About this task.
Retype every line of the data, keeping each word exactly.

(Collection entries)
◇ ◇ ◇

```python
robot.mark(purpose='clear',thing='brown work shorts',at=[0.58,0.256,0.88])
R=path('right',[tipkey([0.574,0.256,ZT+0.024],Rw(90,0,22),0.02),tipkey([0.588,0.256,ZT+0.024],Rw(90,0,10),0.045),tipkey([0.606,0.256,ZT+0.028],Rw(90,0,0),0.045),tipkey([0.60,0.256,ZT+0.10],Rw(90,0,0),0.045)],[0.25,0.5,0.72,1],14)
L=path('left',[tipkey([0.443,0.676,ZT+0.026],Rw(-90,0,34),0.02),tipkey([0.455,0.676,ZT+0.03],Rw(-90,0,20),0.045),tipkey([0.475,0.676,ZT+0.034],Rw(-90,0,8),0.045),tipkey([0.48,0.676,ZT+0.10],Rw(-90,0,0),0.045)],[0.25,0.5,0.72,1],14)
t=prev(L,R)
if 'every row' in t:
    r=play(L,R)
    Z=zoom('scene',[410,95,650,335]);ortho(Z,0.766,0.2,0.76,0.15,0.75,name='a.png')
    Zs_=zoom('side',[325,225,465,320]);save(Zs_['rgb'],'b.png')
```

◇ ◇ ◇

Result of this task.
```python
robot.mark(purpose='clear',thing='brown work shorts',at=[0.58,0.256,0.88])
R=path('right',[tipkey([0.574,0.256,ZT+0.024],Rw(90,0,22),0.02),tipkey([0.588,0.256,ZT+0.024],Rw(90,0,10),0.045),tipkey([0.606,0.256,ZT+0.028],Rw(90,0,0),0.045),tipkey([0.60,0.256,ZT+0.10],Rw(90,0,0),0.045)],[0.25,0.5,0.72,1],14)
L=path('left',[tipkey([0.443,0.676,ZT+0.026],Rw(-90,0,34),0.02),tipkey([0.455,0.676,ZT+0.03],Rw(-90,0,20),0.045),tipkey([0.475,0.676,ZT+0.034],Rw(-90,0,8),0.045),tipkey([0.48,0.676,ZT+0.10],Rw(-90,0,0),0.045)],[0.25,0.5,0.72,1],14)
t=prev(L,R)
if 'every row' in t:
    r=play(L,R)
    Z=zoom('scene',[410,95,650,335]);ortho(Z,0.766,0.2,0.76,0.15,0.75,name='a.png')
    Zs_=zoom('side',[325,225,465,320]);save(Zs_['rgb'],'b.png')
```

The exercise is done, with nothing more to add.